А главное потрясение - арестована Тося. Ее мужа расстреляли. Как я могла усомниться в ней? Как могла подумать, что она перестала у меня бывать из-за моих арестов?! Она же умная, взрослая, она все понимает. Значит, судьба ее для нее была ясна! Тося прикрывала меня от беды, видя, что творится в стране. Тося и от брака с Митей меня отговаривала, зная Митю и зная, чем этот брак может кончиться.
Встала к окошку на Лубянке по ее девичьей фамилии. Ответ: "Сведений нет", а когда встала на букву "К" и произнесла: "Куйбышева", - у этой мрази отвалилась челюсть. Я расплачиваюсь за неверие в Тосю мукой. Со мной навсегда останутся ее лучистые глаза и сияющая улыбка.

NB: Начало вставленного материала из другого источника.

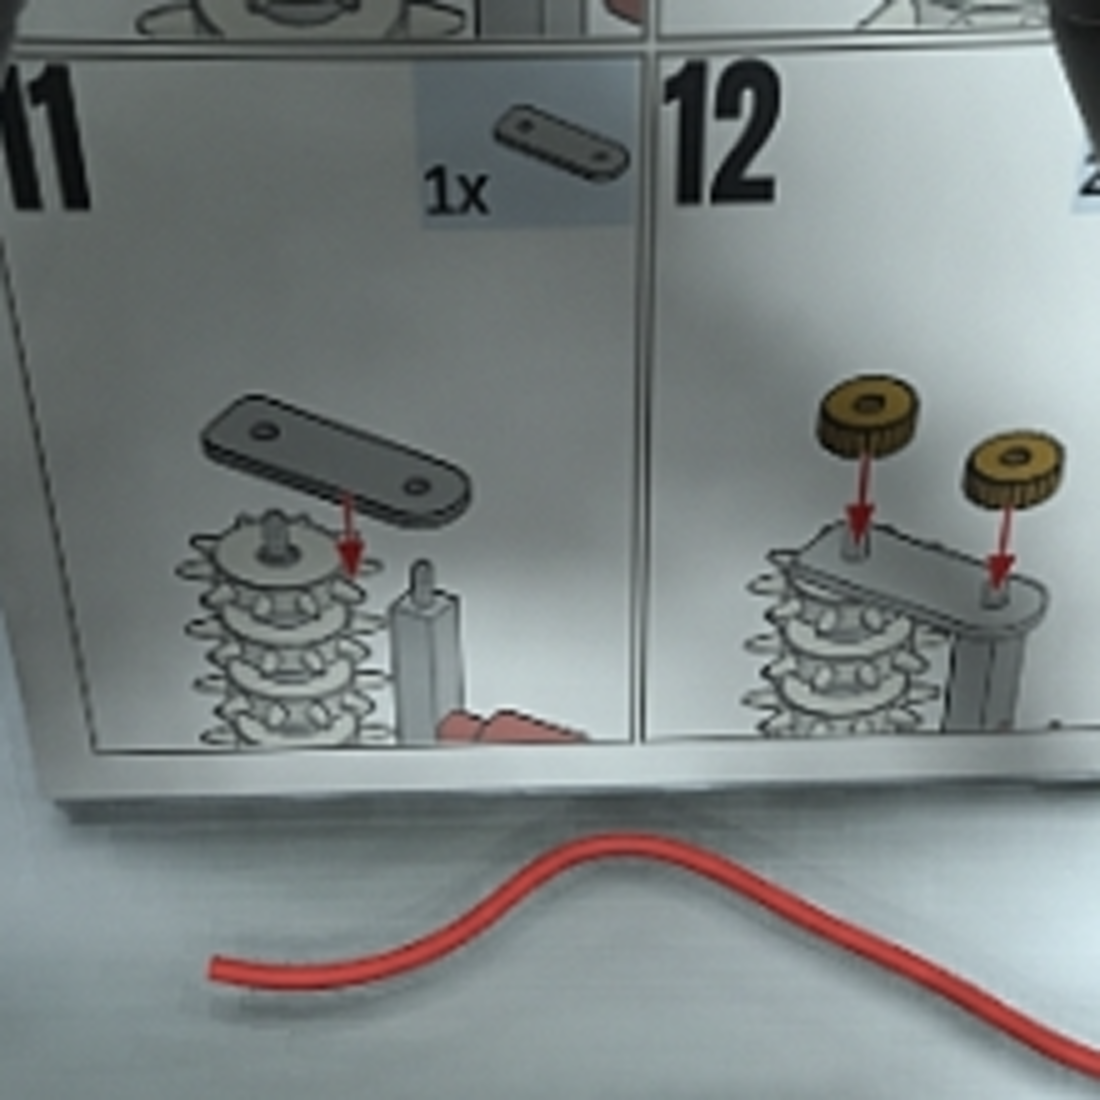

Со всем скарбом переехали на Калужскую. Опять, как с Митей, нужно создавать дом, только теперь самой, без Папы и Баби. Опять собрала стоявшую по друзьям все ту же Папину и Мамину мебель, обставила Мамину комнату, а у нас с Борисом "модерн": тахта, радио и стол, стульев пока нет. Добро Бориса состояло из фанерного ящика, в котором было несколько книг, подушка, сапоги и гимнастерка. Теперь к нам три звонка, не могу привыкнуть и жду еще четыре.
В театр пока устраиваться, конечно, нельзя, несерьезно, съемки "Майской ночи" в экспедиции на Украине, и глупо прийти в театр и тут же отпрашиваться на съемку. А главное - начала собираться к Левушке, и пока его не увижу, ни в каких "Майских ночах" сниматься не буду.
18
Общий вагон. Напоминает тот из города Шахты в Ростов, на аборт. Так же накурено, так же копошатся немытые люди, сейчас, правда, захрапели. Глубокая ночь. Сидеть не могу. Ходить негде, везде торчат ноги, мешки, сумки. Смотрю в черноту ночи, ни звездочки, ни всполоха. Остается час. Как пересаживалась в Ленинграде, до сих пор не могу поверить: чьи-то добрые руки бросали мои котомки, тащили сумки. Прямого поезда из Москвы в Медвежьегорск нет, есть скорый и курьерский на Мурманск, они в Медвежьей Горе не останавливаются, это полустанок, даже наш поезд стоит две минуты. А если меня никто не встретит? А как я успею сбросить свои неподъемные сумки? Поезд замедляет ход. В тамбуре оказался еще один человек, совсем пожилой, седой, благородной внешности, болезненно бледный, может быть, не от болезни, от волнения, тоже с сумками... Как он-то сойдет, я все-таки молодая, здоровая. Проводница открывает дверь: пахнуло морозом, где-то внизу белеет земля, дальше ни зги не видно. Чьи-то сильные руки подхватывают меня, кто-то сбрасывает мои вещи. Прошу снять старика, гудок - и поезд застучал. Вглядываюсь в лица. Их двое.